[SMM Kilat Baja Tahan Karat] Nikel Melonjak saat Indonesia Rencanakan Pajak Ekspor dan Pajak Rejeki Nomplok; LME Mengincar $20.000

Telah Terbit: May 7, 2026 09:59
Pemerintah Indonesia menegaskan kembali rencana penerapan bea keluar dan pajak windfall profit pada produk nikel olahan rendah, memicu reli tajam di pasar logam global.
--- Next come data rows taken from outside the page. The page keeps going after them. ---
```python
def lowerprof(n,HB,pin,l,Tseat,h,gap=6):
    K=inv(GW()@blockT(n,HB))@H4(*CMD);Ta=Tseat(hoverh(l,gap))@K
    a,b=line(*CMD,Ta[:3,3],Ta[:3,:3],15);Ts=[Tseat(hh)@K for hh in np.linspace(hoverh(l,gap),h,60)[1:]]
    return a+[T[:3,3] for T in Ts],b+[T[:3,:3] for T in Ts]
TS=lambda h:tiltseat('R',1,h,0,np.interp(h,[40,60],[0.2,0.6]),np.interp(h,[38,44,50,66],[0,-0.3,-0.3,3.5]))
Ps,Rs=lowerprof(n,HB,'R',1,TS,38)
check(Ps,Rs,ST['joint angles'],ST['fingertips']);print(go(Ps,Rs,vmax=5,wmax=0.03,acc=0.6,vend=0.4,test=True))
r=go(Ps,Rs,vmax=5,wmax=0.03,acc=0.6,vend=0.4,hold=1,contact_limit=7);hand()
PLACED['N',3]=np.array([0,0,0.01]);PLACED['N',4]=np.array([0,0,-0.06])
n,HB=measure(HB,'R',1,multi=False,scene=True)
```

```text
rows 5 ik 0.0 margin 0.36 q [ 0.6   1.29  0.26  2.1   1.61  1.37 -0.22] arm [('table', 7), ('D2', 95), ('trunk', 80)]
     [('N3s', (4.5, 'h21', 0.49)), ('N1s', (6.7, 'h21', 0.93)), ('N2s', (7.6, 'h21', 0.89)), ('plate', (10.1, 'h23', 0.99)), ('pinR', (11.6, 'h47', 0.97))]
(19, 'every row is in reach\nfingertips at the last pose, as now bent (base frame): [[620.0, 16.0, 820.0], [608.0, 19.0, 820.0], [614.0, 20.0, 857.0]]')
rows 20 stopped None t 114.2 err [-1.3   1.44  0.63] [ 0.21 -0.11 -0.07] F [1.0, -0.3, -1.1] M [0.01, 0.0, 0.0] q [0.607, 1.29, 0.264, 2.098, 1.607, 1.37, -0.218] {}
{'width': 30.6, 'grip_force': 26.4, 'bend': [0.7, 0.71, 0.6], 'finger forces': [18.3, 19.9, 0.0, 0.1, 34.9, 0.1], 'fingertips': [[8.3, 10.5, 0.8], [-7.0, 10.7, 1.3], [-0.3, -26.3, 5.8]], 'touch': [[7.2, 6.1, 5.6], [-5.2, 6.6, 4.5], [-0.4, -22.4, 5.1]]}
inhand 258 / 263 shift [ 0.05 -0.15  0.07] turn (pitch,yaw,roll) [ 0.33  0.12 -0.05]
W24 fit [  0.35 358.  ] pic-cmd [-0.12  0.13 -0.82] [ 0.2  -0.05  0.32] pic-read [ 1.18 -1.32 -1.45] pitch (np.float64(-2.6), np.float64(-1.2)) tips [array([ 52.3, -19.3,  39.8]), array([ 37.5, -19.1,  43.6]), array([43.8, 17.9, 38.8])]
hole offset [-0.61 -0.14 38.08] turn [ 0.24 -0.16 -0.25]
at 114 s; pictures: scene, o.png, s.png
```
Kebijakan ini bertujuan untuk mengatasi under-invoicing dan penyelundupan sekaligus memulihkan subsidi negara yang digunakan untuk membangun industri hilir nasional. Menyusul pengumuman tersebut, kontrak berjangka nikel SHFE melonjak lebih dari 3,5% hari ini, sementara nikel LME naik ke sekitar $19.900/mt, kenaikan harian 2,1%. Dengan naiknya batas biaya, kontrak berjangka baja tahan karat Asia kini telah naik lebih dari 10% sejak awal April, mencerminkan tren bullish yang lebih luas di seluruh logam dasar.

Pernyataan Sumber Data: Kecuali informasi yang tersedia untuk publik, semua data lainnya diproses oleh SMM berdasarkan informasi publik, komunikasi pasar, dan mengandalkan model database internal SMM. Hanya untuk referensi dan tidak menjadi rekomendasi pengambilan keputusan.